Section 6.03.  Indemnification of Officers and Directors.

(a)            Company Indemnified Person.

(i)          All rights to indemnification by the Company existing in favor of those Persons who are directors and officers of the Company as of the date of this Agreement (the “Company Indemnified Persons”) for their acts and omissions as directors and officers of the Company occurring prior to the Effective Time, as provided in the Company’s certificate of incorporation or bylaws (as in effect as of the date of this Agreement) and as provided in any indemnification agreements between the Company and said Company Indemnified Persons (as in effect as of the date of this Agreement) identified in Part 3.10(a)(iv) of the Company Disclosure Schedule, shall survive the Merger and be observed by the Surviving Corporation to the fullest extent permitted by Delaware law for a period of six years from the date on which the Merger becomes effective.
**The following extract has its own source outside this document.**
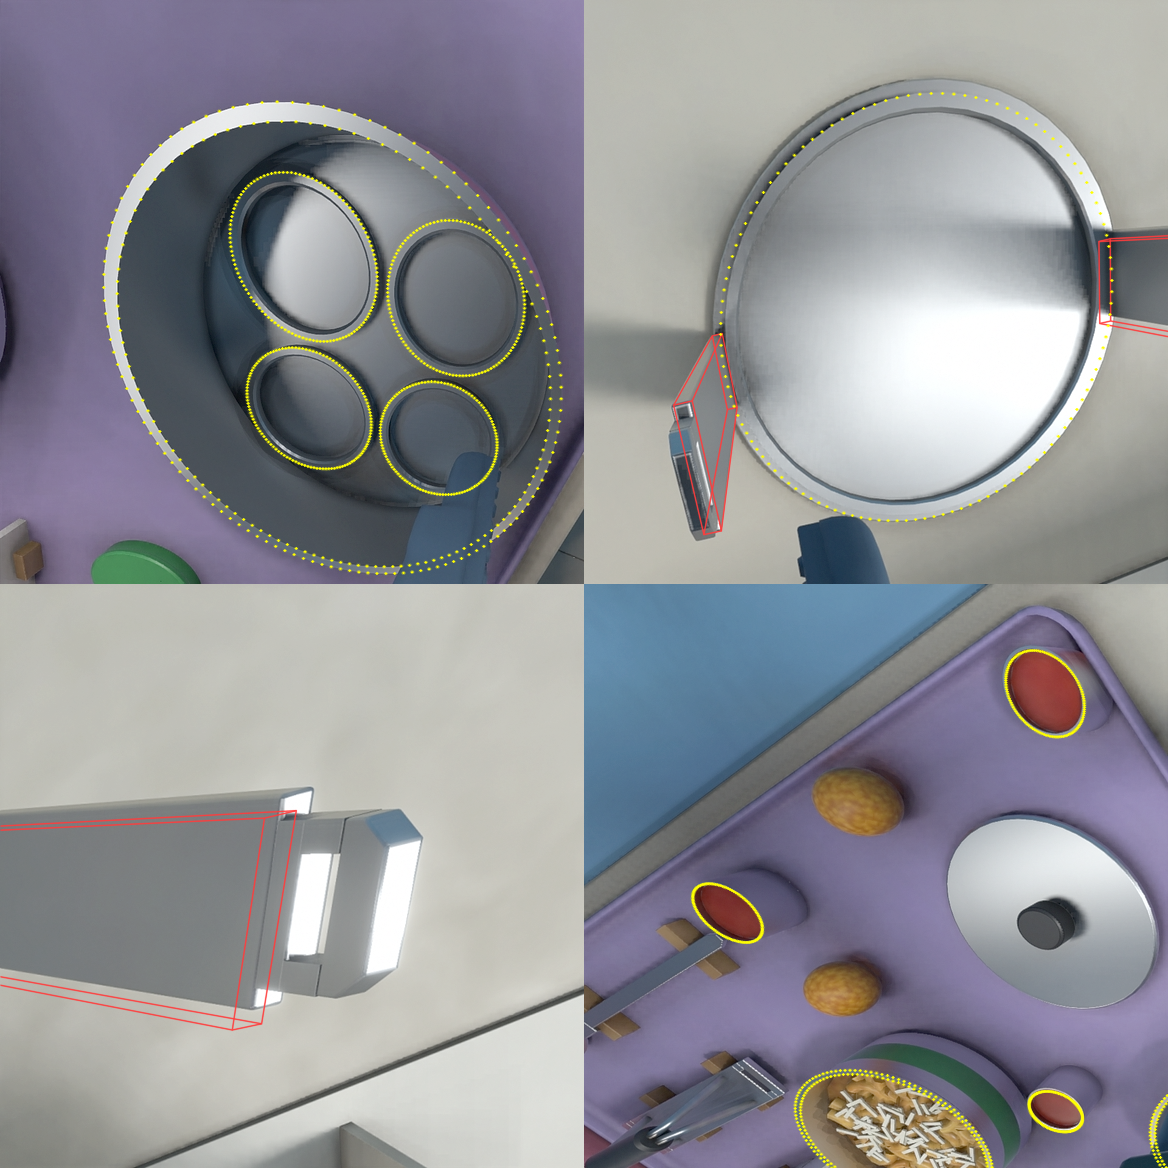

(ii)         From the Effective Time until the sixth anniversary of the date on which the Merger becomes effective, the Surviving Corporation shall maintain in effect, for the benefit of the Company Indemnified Persons with respect to their acts and omissions as directors and officers of the Company occurring prior to the Effective Time, the existing policy of directors’ and officers’ liability insurance maintained by the Company as of the date of this Agreement in the form delivered or Made Available by the Company to Parent prior to the date of this Agreement (the “Company Existing D&O Policy”), to the extent that directors’ and officers’ liability insurance coverage is commercially available; provided, however, that: (A) the Surviving Corporation may substitute for the Company Existing D&O Policy a policy or policies of comparable coverage; and (B) the Surviving Corporation shall not be required to pay annual premiums for the Company Existing D&O Policy (or for any substitute policies) in excess of $848,000 (the “Company Maximum Premium”).  In the event any future annual premiums for the Company Existing D&O Policy (or any substitute policies) exceed the Company Maximum Premium, the Surviving Corporation shall be entitled to reduce the amount of coverage of the Company Existing D&O Policy (or any substitute policies) to the amount of coverage that can be obtained for a premium equal to the Company Maximum Premium.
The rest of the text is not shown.